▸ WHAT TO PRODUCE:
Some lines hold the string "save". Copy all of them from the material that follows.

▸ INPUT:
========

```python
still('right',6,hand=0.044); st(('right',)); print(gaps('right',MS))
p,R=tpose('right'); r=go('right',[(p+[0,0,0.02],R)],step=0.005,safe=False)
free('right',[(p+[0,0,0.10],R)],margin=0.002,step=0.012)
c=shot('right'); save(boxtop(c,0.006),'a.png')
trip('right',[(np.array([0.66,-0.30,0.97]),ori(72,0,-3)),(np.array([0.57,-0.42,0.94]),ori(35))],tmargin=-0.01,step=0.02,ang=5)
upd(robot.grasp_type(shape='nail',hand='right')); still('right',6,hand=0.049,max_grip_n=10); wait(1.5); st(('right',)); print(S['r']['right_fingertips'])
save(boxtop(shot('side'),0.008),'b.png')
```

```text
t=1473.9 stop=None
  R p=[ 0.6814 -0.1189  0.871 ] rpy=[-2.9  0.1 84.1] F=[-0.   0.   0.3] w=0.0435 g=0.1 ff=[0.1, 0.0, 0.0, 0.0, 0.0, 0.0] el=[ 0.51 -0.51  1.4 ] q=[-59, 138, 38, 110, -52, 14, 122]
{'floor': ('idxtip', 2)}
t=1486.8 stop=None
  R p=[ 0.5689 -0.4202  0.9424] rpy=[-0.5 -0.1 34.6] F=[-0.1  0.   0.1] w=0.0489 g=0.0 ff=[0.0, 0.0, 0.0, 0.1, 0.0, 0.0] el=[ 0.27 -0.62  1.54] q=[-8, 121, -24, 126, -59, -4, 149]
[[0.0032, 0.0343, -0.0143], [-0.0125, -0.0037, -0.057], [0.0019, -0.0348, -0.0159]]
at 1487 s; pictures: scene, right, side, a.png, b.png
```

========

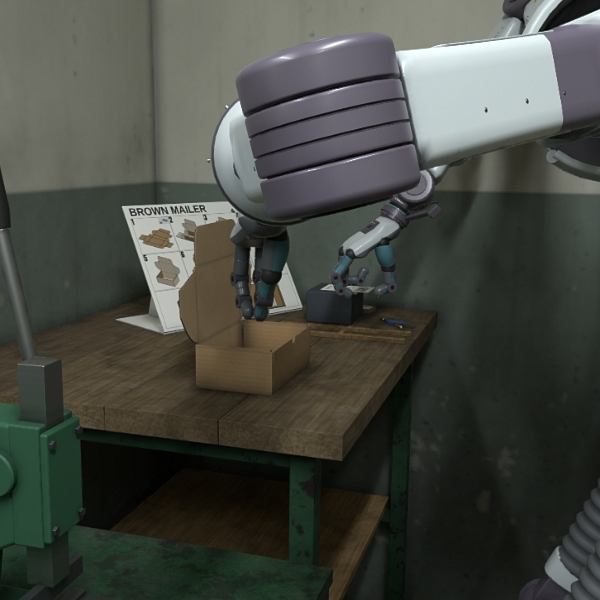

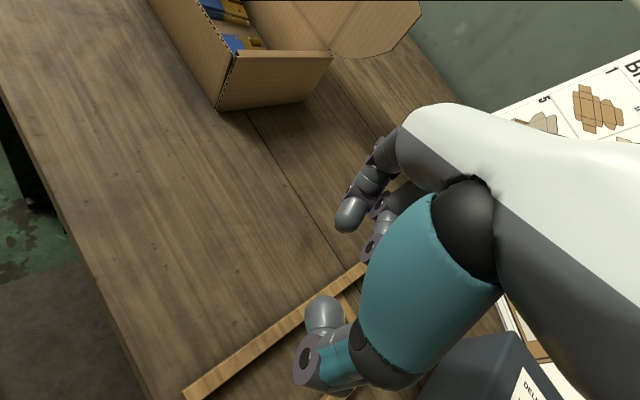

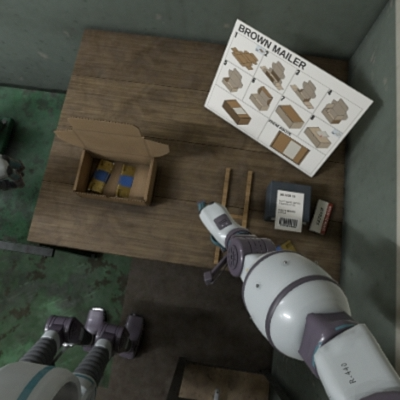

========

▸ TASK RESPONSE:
c=shot('right'); save(boxtop(c,0.006),'a.png')
save(boxtop(shot('side'),0.008),'b.png')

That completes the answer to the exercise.